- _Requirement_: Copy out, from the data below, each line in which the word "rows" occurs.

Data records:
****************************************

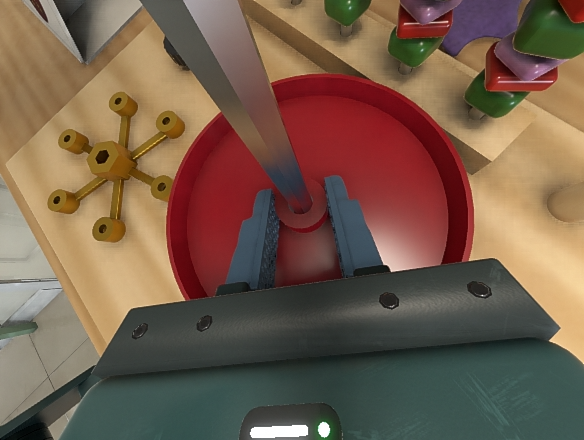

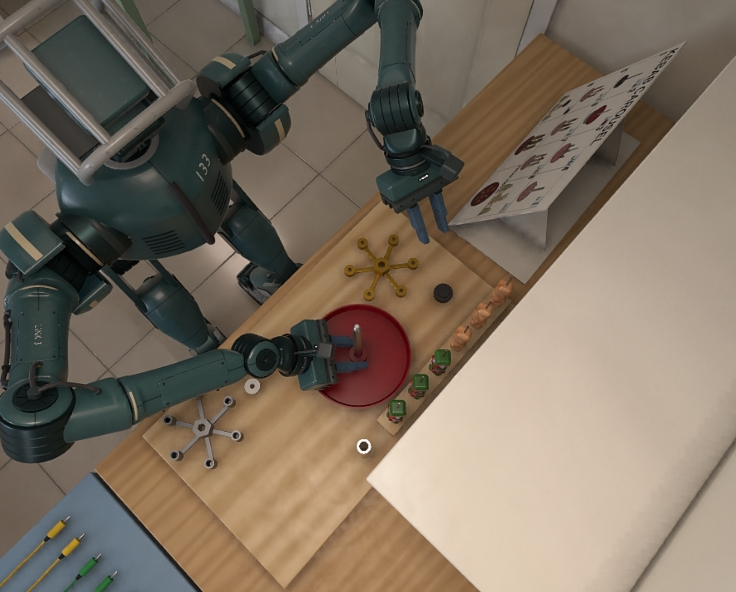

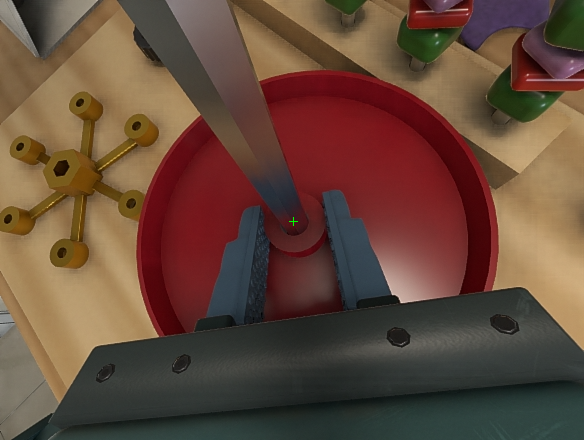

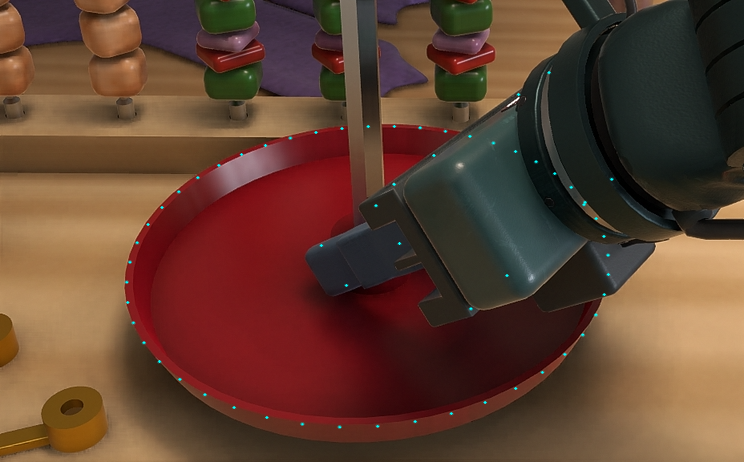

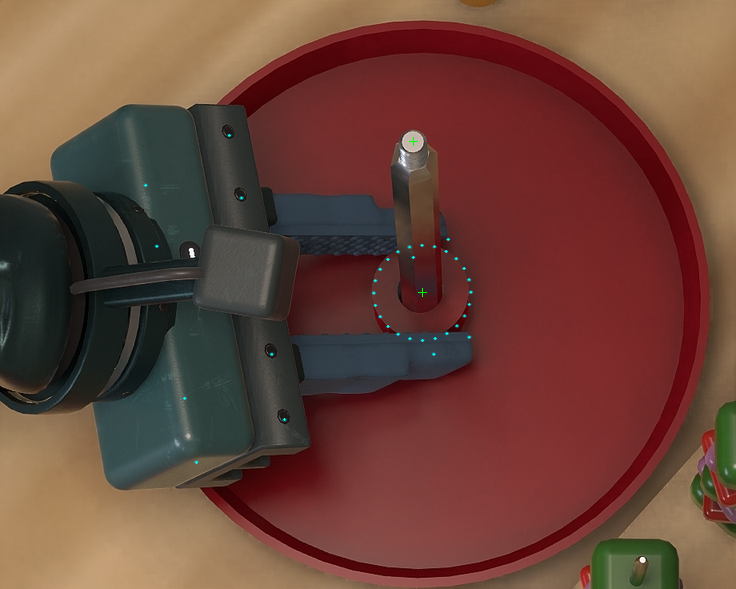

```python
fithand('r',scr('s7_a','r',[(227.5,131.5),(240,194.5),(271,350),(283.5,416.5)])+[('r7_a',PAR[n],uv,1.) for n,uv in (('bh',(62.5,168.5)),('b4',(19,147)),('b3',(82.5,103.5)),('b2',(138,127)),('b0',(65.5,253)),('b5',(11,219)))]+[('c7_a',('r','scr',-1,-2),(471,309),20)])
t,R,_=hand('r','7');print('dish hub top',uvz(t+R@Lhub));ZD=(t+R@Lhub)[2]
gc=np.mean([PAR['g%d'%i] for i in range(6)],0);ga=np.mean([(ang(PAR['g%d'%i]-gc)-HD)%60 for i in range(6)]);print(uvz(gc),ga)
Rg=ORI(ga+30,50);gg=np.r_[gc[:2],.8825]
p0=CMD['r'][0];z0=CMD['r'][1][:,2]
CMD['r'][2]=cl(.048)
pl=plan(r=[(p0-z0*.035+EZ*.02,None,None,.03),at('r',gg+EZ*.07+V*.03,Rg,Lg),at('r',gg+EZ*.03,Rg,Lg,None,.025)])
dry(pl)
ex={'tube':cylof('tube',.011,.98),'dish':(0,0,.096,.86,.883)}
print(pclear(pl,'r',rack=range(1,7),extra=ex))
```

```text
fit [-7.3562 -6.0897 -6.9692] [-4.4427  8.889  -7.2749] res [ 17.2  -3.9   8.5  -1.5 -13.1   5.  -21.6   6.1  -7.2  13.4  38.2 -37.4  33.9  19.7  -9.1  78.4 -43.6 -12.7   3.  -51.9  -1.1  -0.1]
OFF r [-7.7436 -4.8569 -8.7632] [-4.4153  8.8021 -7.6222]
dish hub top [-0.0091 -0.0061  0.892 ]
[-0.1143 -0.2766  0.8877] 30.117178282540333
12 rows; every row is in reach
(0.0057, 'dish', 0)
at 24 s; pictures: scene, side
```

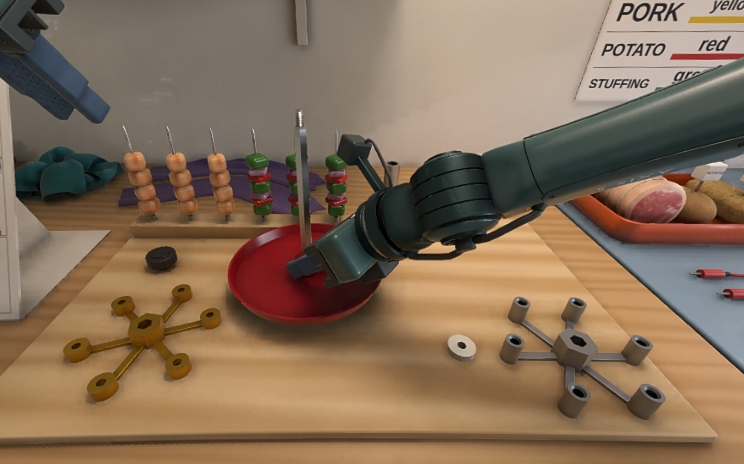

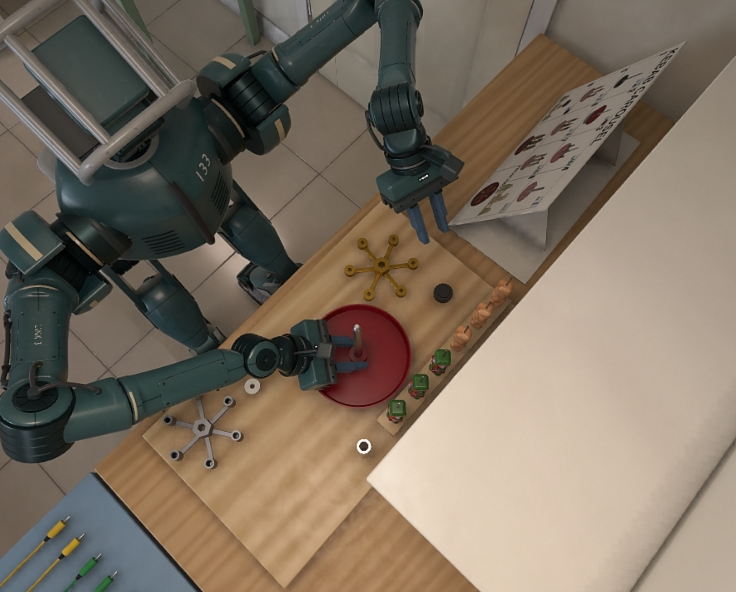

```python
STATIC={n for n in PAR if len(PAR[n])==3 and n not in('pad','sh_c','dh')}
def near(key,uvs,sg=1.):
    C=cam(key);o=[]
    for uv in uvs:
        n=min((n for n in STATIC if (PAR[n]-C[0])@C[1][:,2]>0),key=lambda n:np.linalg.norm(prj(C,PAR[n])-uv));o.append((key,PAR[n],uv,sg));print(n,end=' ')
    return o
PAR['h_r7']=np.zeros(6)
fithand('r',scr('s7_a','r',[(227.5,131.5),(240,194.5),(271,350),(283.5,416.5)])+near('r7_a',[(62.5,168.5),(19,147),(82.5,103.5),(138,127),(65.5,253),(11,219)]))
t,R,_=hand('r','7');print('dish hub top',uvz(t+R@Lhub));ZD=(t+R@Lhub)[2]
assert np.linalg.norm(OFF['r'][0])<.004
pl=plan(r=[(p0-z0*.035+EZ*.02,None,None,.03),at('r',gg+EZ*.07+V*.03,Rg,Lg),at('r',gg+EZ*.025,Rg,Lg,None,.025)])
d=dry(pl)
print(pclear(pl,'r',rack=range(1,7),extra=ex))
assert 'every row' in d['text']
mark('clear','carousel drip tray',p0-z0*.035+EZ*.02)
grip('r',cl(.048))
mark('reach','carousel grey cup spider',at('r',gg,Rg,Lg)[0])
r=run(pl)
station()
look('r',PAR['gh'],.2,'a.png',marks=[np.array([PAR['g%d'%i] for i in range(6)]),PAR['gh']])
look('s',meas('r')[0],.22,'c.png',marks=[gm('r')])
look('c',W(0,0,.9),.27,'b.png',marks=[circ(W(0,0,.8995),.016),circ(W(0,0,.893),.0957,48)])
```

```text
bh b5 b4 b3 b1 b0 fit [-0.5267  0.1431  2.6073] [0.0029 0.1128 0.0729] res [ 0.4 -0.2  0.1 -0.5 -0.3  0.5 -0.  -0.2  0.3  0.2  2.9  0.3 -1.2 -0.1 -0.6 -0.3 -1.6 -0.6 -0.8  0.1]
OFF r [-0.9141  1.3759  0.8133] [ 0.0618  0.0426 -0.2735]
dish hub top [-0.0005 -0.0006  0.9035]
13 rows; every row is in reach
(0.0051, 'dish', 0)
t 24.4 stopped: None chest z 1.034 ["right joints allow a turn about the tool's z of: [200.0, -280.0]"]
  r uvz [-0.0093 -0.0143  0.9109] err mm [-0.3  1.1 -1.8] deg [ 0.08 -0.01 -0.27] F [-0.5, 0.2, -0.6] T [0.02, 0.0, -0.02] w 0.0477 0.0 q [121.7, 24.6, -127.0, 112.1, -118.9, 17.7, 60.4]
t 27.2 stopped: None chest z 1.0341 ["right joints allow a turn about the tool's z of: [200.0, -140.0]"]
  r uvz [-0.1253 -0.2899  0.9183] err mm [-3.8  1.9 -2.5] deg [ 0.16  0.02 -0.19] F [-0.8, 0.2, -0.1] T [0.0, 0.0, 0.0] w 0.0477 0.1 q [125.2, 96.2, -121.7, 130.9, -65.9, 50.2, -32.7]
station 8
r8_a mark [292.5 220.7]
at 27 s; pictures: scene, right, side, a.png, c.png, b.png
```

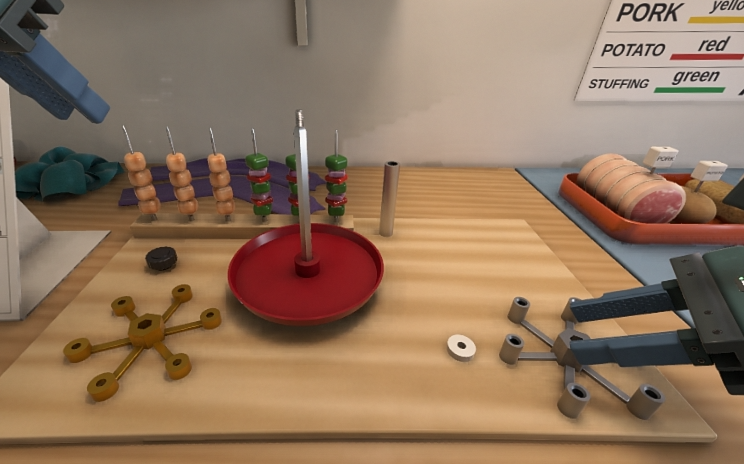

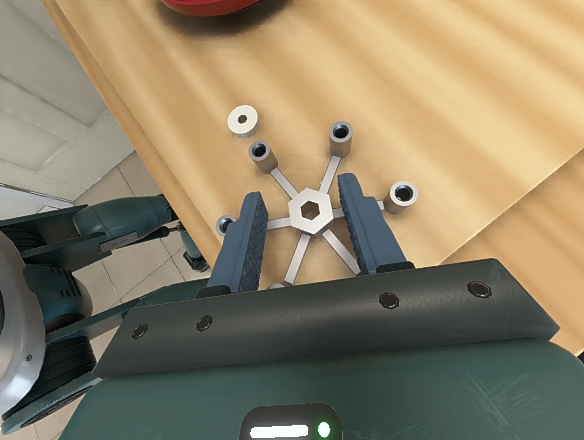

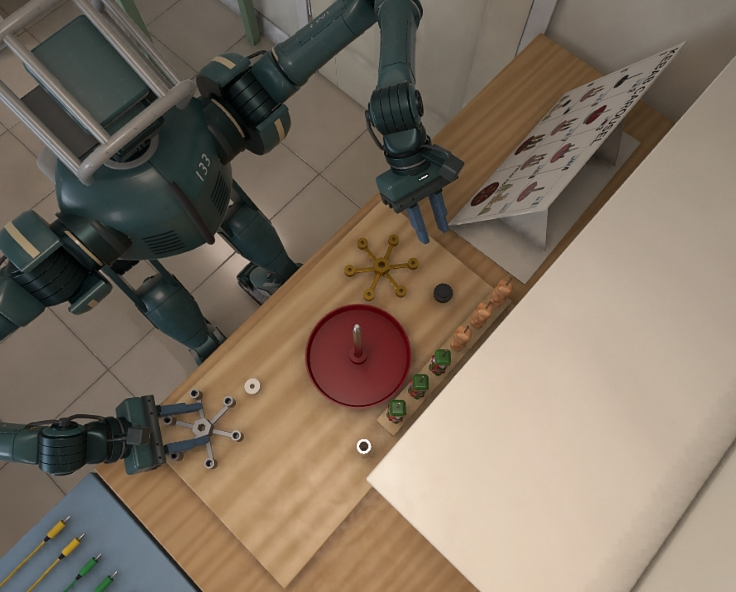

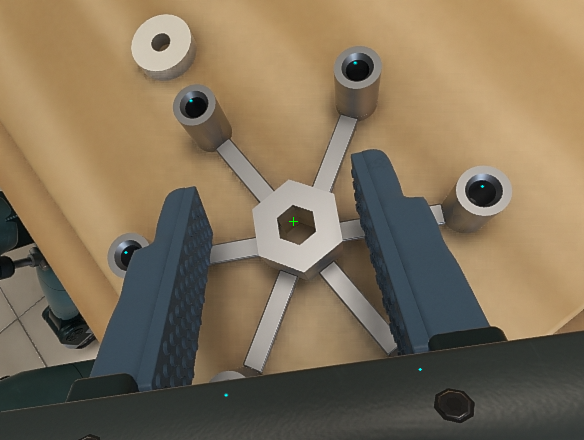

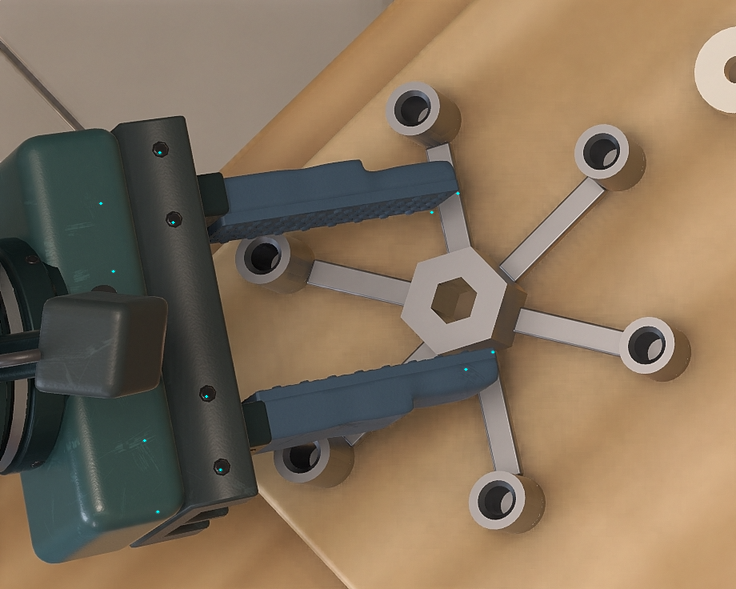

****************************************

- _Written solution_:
12 rows; every row is in reach
13 rows; every row is in reach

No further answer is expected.